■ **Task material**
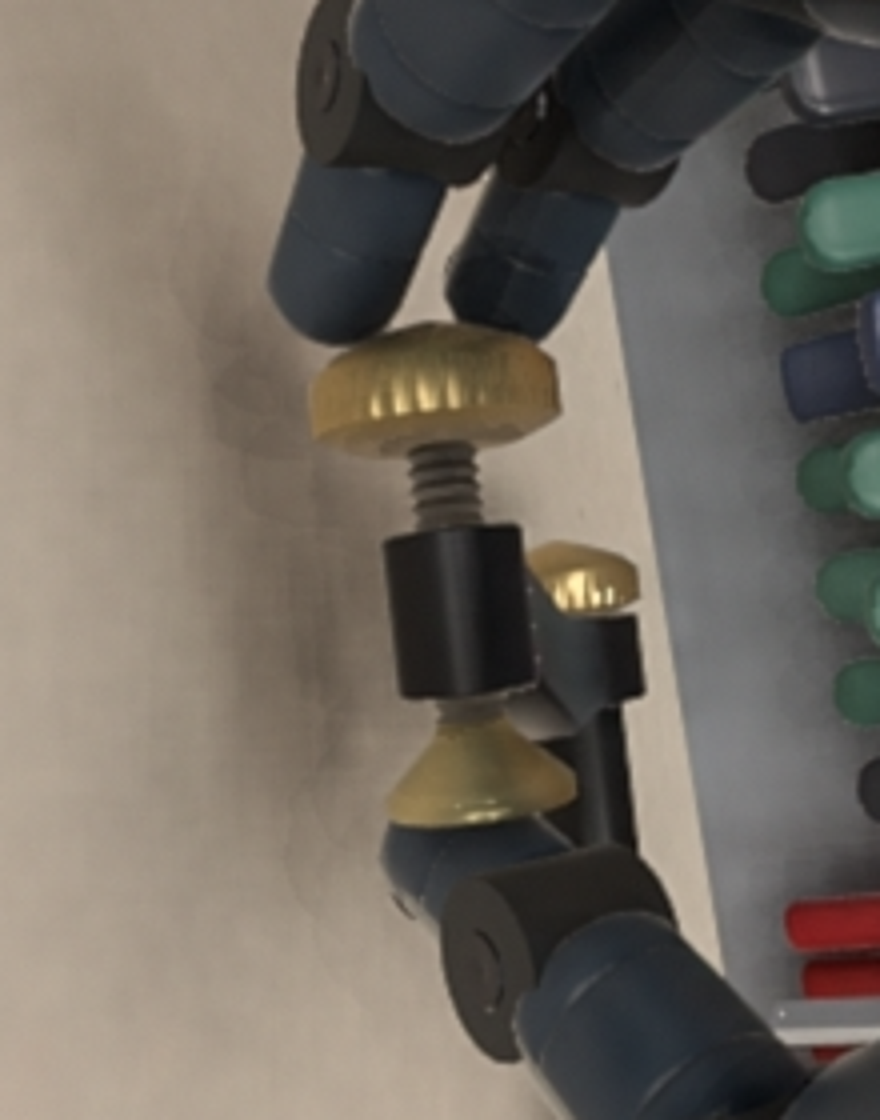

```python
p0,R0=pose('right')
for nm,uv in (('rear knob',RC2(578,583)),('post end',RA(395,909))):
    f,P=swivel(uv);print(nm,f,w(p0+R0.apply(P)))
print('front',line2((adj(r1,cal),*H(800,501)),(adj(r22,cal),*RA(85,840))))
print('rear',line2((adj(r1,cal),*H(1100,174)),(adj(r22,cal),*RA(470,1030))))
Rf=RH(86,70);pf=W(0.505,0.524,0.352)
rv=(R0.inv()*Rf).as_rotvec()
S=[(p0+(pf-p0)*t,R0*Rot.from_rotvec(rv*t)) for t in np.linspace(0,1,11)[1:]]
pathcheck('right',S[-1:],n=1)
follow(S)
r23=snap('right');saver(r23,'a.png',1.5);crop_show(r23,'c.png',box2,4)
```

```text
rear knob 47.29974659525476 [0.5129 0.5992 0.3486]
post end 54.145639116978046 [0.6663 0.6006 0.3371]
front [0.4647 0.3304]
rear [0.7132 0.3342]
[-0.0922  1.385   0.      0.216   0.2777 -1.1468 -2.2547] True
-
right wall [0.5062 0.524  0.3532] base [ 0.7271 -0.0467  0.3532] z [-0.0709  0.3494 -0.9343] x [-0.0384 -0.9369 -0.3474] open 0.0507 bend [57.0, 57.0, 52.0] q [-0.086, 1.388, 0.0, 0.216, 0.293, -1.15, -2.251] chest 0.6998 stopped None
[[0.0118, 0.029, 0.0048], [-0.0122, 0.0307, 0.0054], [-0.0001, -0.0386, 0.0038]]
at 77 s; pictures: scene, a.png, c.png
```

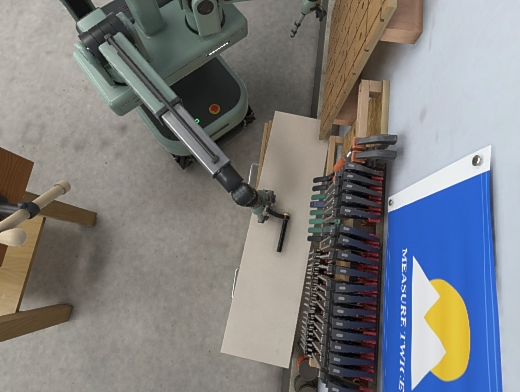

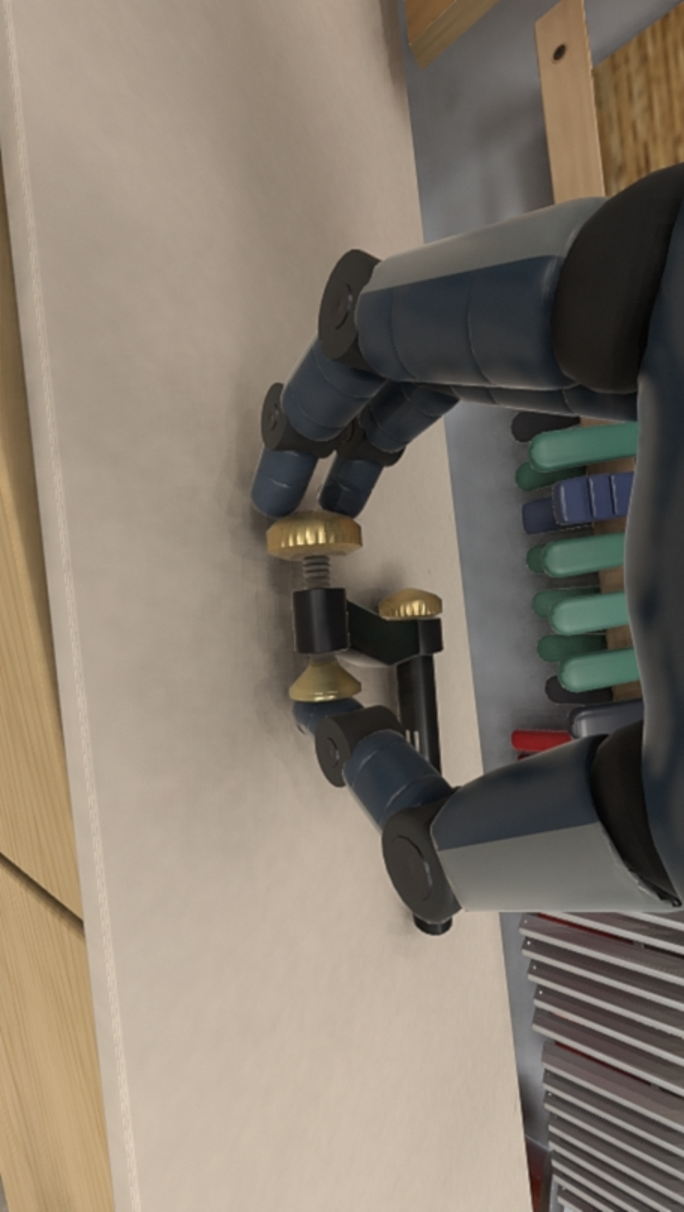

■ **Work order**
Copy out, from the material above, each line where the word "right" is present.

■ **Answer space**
p0,R0=pose('right')
pathcheck('right',S[-1:],n=1)
r23=snap('right');saver(r23,'a.png',1.5);crop_show(r23,'c.png',box2,4)
right wall [0.5062 0.524  0.3532] base [ 0.7271 -0.0467  0.3532] z [-0.0709  0.3494 -0.9343] x [-0.0384 -0.9369 -0.3474] open 0.0507 bend [57.0, 57.0, 52.0] q [-0.086, 1.388, 0.0, 0.216, 0.293, -1.15, -2.251] chest 0.6998 stopped None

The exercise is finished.